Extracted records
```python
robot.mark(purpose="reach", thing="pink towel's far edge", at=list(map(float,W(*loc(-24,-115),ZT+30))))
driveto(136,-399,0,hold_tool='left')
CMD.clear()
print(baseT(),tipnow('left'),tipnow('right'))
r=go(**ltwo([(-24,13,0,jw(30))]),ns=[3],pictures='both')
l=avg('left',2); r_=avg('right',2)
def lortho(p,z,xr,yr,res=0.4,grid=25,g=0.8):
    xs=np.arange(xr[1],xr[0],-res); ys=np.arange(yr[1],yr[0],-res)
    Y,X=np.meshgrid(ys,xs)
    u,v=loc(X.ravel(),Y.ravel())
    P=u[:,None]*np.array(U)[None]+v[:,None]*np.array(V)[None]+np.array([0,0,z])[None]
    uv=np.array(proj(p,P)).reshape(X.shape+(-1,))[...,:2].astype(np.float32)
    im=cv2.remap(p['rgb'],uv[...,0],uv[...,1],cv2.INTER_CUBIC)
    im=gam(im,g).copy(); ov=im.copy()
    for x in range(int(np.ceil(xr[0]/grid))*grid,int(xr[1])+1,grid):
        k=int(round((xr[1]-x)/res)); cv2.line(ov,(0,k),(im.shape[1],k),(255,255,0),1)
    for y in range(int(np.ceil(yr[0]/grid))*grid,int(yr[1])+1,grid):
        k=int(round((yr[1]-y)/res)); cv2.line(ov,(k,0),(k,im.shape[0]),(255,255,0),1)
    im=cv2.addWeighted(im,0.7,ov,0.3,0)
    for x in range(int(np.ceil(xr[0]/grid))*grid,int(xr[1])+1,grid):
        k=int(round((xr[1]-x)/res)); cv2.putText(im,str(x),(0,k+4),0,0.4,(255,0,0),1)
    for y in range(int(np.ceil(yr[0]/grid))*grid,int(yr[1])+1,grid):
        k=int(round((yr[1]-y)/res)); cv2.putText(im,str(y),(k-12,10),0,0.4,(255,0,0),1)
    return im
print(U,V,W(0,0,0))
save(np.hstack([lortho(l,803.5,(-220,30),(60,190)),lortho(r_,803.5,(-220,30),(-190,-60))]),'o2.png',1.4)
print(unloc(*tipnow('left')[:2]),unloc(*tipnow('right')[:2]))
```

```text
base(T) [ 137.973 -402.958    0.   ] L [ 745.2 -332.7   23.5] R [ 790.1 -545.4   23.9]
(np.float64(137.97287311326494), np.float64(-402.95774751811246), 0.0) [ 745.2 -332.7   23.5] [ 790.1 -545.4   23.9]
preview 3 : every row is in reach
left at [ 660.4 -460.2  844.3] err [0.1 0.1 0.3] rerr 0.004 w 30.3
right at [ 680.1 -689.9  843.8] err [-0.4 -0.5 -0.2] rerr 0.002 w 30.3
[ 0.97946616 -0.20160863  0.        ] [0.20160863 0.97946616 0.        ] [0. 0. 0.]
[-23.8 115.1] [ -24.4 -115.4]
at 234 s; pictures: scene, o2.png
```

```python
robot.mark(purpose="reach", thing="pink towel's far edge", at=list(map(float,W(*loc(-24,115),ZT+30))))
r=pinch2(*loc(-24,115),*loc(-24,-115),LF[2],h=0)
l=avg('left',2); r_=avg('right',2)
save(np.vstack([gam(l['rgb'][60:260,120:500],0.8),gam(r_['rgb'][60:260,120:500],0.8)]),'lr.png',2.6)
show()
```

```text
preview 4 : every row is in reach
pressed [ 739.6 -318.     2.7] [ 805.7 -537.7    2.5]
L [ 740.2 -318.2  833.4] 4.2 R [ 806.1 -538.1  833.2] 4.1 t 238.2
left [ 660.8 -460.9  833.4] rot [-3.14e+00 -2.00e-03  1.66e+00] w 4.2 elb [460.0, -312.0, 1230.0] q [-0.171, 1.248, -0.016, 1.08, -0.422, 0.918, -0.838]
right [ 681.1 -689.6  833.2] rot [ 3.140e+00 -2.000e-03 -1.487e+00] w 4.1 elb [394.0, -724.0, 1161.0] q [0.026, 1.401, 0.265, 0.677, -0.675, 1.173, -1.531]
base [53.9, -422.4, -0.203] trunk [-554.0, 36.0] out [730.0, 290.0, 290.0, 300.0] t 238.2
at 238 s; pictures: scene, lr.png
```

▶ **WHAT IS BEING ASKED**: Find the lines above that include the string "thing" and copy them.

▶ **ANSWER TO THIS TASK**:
robot.mark(purpose="reach", thing="pink towel's far edge", at=list(map(float,W(*loc(-24,-115),ZT+30))))
robot.mark(purpose="reach", thing="pink towel's far edge", at=list(map(float,W(*loc(-24,115),ZT+30))))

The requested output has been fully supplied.